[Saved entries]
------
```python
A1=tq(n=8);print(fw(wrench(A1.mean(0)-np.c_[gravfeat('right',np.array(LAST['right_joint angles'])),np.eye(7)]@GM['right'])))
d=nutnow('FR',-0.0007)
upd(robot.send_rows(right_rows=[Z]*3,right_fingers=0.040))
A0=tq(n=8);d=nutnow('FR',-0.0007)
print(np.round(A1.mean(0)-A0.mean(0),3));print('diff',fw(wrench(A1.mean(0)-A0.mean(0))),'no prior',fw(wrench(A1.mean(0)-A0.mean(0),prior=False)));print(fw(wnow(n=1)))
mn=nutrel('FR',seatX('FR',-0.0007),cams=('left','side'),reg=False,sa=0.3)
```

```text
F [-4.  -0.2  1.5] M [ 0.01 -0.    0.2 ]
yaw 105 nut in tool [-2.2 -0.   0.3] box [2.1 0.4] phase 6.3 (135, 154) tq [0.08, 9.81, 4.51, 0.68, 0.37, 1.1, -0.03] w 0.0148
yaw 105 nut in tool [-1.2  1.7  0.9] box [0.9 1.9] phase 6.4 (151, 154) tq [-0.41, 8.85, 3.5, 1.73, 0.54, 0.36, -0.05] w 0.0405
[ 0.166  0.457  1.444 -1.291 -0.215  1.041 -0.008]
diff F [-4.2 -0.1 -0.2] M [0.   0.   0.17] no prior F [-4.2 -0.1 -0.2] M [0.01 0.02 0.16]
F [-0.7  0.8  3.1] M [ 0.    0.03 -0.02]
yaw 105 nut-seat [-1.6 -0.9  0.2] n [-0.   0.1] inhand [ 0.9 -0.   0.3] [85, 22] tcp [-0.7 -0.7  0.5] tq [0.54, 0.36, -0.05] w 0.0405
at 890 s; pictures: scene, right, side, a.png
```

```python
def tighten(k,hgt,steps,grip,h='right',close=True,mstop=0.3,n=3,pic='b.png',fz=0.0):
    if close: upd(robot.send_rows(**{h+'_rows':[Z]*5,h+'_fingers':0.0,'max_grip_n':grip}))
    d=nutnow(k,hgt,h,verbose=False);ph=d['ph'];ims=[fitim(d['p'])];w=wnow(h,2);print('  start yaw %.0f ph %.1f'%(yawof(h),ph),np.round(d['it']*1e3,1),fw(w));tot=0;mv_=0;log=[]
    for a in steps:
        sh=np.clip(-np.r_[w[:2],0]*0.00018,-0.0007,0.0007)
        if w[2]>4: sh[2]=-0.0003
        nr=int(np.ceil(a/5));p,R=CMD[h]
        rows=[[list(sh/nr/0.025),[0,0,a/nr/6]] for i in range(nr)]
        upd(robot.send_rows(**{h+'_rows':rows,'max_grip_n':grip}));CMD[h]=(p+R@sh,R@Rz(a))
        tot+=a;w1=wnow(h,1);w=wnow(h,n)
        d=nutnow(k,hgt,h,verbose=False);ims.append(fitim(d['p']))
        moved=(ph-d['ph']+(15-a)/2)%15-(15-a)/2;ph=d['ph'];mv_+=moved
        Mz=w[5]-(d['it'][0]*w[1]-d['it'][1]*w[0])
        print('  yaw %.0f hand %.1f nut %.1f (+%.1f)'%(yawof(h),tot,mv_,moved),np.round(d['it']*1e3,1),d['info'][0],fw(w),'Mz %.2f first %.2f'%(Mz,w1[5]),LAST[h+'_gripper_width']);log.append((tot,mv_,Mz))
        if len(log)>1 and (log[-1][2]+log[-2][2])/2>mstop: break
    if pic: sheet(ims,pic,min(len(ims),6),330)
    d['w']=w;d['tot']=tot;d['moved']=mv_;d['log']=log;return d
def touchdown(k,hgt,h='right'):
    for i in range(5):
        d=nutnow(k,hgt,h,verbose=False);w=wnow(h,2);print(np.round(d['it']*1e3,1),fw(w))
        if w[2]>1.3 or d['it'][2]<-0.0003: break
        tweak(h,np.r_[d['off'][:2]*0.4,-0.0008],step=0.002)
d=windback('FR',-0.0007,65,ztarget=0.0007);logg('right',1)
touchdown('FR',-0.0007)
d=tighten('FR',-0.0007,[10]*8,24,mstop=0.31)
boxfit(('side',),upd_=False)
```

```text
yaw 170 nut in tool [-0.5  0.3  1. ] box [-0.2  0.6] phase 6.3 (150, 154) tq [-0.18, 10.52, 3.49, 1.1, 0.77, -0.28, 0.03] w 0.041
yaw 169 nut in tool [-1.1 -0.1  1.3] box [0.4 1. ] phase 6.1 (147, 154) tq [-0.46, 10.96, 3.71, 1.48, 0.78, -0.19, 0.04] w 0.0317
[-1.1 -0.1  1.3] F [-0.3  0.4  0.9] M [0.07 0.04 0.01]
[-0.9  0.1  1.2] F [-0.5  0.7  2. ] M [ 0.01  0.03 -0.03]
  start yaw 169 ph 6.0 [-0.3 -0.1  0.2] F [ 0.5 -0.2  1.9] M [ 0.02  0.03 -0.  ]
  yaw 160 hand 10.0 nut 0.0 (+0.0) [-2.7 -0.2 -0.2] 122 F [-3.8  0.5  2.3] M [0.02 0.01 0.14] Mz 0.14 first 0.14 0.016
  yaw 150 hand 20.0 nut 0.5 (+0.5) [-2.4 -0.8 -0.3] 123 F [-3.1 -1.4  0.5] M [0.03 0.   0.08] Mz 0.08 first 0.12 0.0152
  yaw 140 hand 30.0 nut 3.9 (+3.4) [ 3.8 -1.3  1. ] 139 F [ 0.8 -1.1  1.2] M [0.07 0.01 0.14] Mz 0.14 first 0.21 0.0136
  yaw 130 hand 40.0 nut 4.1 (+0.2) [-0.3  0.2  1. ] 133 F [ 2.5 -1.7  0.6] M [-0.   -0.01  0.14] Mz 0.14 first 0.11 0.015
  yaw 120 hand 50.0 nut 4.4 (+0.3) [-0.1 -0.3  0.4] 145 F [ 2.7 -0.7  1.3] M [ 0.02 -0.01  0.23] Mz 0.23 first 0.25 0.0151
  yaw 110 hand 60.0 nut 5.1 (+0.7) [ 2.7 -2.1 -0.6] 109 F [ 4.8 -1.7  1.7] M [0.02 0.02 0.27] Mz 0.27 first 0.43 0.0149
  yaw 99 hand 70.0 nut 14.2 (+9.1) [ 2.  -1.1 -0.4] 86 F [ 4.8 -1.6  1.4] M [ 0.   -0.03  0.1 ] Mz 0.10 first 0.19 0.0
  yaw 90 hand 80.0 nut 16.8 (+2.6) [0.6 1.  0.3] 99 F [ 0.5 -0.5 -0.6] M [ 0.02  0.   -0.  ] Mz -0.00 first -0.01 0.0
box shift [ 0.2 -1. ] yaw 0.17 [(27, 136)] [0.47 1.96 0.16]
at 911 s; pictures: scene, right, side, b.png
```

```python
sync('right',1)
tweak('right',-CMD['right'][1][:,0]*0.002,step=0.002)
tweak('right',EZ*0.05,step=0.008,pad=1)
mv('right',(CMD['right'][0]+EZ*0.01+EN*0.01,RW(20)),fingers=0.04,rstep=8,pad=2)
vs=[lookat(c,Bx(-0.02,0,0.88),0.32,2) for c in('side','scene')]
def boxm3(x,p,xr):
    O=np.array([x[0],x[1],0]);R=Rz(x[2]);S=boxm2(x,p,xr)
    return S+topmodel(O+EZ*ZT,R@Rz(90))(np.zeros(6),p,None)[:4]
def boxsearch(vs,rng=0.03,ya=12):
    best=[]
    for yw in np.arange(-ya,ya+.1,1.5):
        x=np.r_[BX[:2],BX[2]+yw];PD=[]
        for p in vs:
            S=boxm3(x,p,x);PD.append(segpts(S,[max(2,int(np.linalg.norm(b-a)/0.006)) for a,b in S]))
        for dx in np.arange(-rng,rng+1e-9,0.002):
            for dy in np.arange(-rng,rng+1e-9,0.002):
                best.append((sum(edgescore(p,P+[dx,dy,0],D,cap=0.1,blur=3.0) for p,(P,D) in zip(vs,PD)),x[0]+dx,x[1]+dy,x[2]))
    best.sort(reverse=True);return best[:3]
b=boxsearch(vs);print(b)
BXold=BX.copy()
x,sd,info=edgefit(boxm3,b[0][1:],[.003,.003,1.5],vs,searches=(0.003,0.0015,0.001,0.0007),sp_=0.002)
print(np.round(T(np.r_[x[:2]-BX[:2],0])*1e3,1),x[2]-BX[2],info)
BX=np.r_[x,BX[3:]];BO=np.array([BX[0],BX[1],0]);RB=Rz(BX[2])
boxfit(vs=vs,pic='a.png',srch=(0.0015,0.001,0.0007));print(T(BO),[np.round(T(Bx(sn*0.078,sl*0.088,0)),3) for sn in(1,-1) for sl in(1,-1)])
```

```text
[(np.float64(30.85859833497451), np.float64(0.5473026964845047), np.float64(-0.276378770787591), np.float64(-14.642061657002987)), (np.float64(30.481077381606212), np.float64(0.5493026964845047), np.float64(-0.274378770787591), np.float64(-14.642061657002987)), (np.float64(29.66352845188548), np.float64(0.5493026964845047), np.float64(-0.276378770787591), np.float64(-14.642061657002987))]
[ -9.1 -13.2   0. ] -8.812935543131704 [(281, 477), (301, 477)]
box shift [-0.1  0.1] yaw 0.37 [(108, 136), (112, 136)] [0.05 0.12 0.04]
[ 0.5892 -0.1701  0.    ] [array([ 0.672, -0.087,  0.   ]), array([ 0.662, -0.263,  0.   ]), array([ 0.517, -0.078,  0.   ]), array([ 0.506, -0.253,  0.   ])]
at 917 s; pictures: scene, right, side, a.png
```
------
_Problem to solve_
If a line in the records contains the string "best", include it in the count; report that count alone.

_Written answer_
3